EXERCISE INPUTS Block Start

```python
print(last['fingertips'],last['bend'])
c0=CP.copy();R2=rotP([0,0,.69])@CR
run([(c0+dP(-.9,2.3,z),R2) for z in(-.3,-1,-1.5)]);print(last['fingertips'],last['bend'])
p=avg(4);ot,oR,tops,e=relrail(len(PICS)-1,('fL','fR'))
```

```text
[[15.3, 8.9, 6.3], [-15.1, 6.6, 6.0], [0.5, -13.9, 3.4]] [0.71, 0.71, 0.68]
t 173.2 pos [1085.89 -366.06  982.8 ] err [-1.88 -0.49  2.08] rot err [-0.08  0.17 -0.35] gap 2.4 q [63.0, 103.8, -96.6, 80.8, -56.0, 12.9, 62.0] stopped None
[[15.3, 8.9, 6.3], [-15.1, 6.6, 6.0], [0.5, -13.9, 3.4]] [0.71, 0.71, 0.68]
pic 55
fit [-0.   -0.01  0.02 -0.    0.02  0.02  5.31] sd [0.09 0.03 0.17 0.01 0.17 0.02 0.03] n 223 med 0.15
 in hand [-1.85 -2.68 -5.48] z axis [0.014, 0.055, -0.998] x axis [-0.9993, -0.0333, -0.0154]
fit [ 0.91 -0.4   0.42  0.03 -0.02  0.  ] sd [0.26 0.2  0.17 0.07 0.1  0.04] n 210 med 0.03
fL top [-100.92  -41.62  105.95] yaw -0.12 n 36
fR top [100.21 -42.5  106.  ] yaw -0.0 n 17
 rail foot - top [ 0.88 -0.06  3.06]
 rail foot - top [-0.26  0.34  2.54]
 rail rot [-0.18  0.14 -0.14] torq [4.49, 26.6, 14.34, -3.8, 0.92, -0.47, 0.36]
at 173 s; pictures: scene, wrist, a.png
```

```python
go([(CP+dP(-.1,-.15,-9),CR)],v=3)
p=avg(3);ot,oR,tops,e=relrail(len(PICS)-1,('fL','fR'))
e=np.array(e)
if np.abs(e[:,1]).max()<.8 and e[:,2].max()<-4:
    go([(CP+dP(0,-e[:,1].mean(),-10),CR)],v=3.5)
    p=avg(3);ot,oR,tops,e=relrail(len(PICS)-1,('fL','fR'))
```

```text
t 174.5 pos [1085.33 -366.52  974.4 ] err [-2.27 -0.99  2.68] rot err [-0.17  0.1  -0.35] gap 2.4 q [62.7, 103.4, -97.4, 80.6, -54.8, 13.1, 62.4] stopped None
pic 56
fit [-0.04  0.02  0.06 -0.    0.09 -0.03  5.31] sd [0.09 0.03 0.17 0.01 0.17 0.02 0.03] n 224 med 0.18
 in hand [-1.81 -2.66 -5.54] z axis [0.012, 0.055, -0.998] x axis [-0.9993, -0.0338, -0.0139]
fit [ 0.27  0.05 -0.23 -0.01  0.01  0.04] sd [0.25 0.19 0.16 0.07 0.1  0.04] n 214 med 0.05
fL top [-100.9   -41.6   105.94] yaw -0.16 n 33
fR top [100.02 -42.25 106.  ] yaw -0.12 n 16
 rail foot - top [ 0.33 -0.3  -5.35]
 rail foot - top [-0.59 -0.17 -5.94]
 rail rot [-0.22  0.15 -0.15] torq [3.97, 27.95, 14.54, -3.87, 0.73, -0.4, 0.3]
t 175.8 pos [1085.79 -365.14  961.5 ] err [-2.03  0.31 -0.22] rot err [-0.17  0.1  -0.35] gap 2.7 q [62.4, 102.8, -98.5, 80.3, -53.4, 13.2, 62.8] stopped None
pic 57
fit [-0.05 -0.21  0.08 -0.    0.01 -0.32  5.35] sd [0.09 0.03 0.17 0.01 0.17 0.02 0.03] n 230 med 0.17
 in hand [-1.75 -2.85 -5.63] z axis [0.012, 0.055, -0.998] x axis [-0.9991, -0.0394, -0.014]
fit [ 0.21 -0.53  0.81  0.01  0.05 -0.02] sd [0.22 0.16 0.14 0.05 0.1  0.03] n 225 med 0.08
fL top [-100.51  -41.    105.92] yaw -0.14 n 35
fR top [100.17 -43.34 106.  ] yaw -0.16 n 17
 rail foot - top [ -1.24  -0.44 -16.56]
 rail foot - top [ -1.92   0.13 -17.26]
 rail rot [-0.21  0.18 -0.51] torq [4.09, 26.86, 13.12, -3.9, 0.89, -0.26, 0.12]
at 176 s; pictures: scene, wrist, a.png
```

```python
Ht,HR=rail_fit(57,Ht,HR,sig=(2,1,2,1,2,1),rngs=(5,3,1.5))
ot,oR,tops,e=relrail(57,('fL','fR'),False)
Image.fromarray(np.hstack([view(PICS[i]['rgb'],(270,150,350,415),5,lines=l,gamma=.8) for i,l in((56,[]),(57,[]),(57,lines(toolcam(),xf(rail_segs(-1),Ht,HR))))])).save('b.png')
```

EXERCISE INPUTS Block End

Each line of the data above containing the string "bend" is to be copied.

print(last['fingertips'],last['bend'])
run([(c0+dP(-.9,2.3,z),R2) for z in(-.3,-1,-1.5)]);print(last['fingertips'],last['bend'])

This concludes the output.